My eyes spark with the lighter at the mention, and I pull one deep and say with a smile, "I didn't know Olivia played jazz piano."

"It's not Olivia," she says short and flustered. "Jerk."

"Who's Olivia?"  Diane's intrigued, and it's funny to me.

"Oh, Olivia? Well, umm... she's just a girl, I suppose," I say. "One of those writer types and Lindsay's in love with her."

"I'm not in love with her," says Lindsay. "She's in my writing class and she's just... Ugh, she's amazing.  I wish I could write like her."

"I'm probably better," I say with an obnoxious chest puff as I look down.

"Ha! You wish.  She writes so well."

"You mean good?" I'm prodding now.  It happens when I'm drunk.

"No. Idiot."

"Hehe. Well, this idiot's gotta get coffee with her later and, you know, talk about writing things."

"I hate you."

"Wait." Diane's lost track.  "So how does Brian know her?"

"It's ridiculous," and Lindsay tells her whilst we stroll down Rue de St. Germaine.  "He just picks it up and is like 'Oh, I know her, I think' like that's normal," and so on and so on.

"Huh. Random," says Diane after.

"More chancely romantic I like to think, mais c'est la vie" I say smiling at Lindsay, and she wrinkles her face in a pout.

[works done]

Lili's a bit more cynical. "It's cool Diane, he'll get what's coming to him. We're pretty sure the girl he's really infatuated with, who he's over the moon for, head before heels like a little school boy - he's to death in love with her he tell me - and we're pretty sure she's a lesbian."

"I never said that," I quip back.  "And no, she is not a lesbian."

"Dude. Yeah, she is. Or at least bisexual. I've got a certain feel for these sort of things," she says with a twisted smile. "And I'm gonna hook up with her before you do."

"Ha! That's right," says Lindsay looking at me, then to Lili.  "Do it, Lil!"  She's got a taste for retribution now.

"Um... I will. She's beautiful."

"God, yes. She is. But please don't," I plead. "Please?" I hate the game this has become, especially with that rare gem of a girl that genuinely piques my heart's interest.  That dear sweet Rachel.
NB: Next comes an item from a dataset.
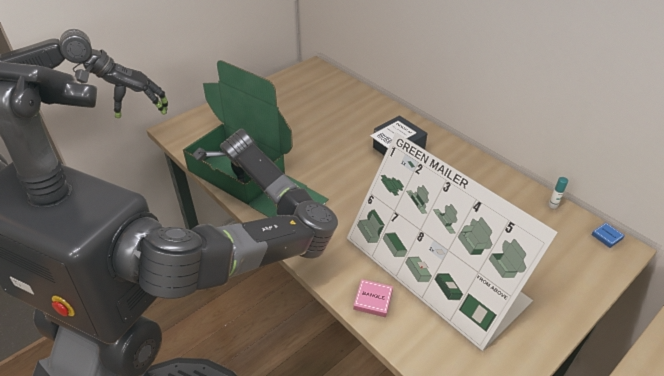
Meanwhile, Diane can't get enough of it.  She can barely get a word in edgewise between our squabbling and her bouts of laughter. "You guys are all ridiculous," she says finally somewhere by the Seine near Pont de l'Alma. "It's like you're living your way through some... some Woody Allen movie over here! I love it!"
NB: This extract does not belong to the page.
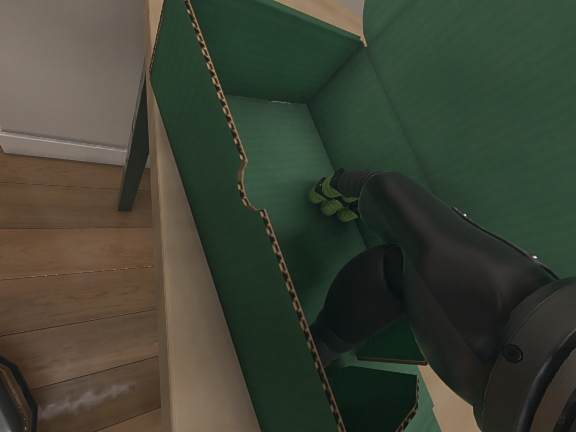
And we love her.  Me and Lili because she's a fast-talking cool wino of a mom, and Lindsay because, well, she has to.  It's not so much of a chore though as it is an amiable admiration of the most precious kind.  She's wonderful, and as we board the metro headed for the 13th, I can't help but think about what a Woody Allen sort of meander I've blown through out here.  I'd left LA to get away from all the craziness, all the distractions of the opposite gender, but life's dramatic as ever in Paris.  Woody would be proud.